The emerging reductionistic approaches always update microbial ecology. In this field, bioinformatics act as an indispensable tool to process huge datasets [134]. The integration of biological information and metabolic and thermodynamics flux balance analyses helps promote these researches [40, 135-140]. The biological information should include genome sequence of individuals and cell-cell interactions such as trophic interactions (e.g., cross-feeding and competition), extracellular signaling (e.g., antibiotics, quorum sensing chemicals, and membrane vesicles), and public goods. Mathematical modeling and simulation are crucial to design synthetic ecological experiments [141], as well as to predict the microbial behaviors in microbial ecosystems and to explore ecological theory (Fig. 1) [117, 142]. In the meanwhile, it has been observed that unpredictable chaotic behavior of population dynamics emerges even in simple microbial ecosystems, such as in three-species mixed culture [143]. Chaotic behaviors may be attributed to subtle changes in conditions that are hard to detect and regulate.

We are currently observing microbial interactions and their assembly on a micro-scale level.
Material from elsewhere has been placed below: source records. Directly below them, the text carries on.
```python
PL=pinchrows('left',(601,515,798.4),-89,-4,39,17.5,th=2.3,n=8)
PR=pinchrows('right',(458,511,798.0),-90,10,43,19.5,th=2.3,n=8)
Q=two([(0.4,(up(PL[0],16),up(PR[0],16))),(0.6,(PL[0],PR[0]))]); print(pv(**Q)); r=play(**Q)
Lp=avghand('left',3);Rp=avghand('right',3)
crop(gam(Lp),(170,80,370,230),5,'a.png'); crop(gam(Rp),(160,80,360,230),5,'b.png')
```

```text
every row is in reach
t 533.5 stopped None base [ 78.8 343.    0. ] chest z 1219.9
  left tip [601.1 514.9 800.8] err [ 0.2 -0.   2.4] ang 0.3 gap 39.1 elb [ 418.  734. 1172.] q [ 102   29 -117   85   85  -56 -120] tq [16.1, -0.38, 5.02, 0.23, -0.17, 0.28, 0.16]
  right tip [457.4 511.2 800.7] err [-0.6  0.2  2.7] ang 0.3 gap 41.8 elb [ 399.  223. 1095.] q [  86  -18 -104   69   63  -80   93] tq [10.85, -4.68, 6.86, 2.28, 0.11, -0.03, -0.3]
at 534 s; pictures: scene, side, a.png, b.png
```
We are also aware of microbial mats and granules as semi-microscale microbial world [144]. However, it is actually impossible to define the unit of microbial ecosystems. Recent studies are working on expanding the scale of target ecosystems beyond prokaryotic and micro-eukaryotic worlds, that is, to microecosystems involving protists and viruses [142] and macroecosystems as a part of fauna [145] and flora [146, 147]. Microbial diversity, even in a limited environment seems to be beyond practical calculation, although the genetic diversity can be extrapolated by deep sequencing. Beyond reductionism describing all elements in a system individually, we have to describe the complexity of a system and the dynamics of complexity and its ambiguity. Novel mathematical approaches are required for the next step to overcome the analytical limitations imposed by the integration of systems biology and complex systems science.

CONCLUSION

A variety of ecological theories have long been proposed for macro- and micro-ecosystems. Recent mathematical modeling studies have provided ecological rules and principles (e.g., [84, 148, 149]). If we could obtain the appropriate microbes, synthetic microbial communities are the best tools to test the ecological theory, with the advantages of easy handling and tracking and an appropriate run time. Electricity-driven and photosynthesis-driven artificial microbial communities could provide desirable systems for testing the theory and rules, since the energy supply to the systems is easily regulated by electricity or illumination [150, 151]. Designed microbial communities could be a potential model to experimentally characterize not only ecosystems but also various complex systems such as economy and human society.

Consent for Publication

Not applicable.

CONFLICT OF INTEREST

The authors declare no conflict of interest, financial or otherwise.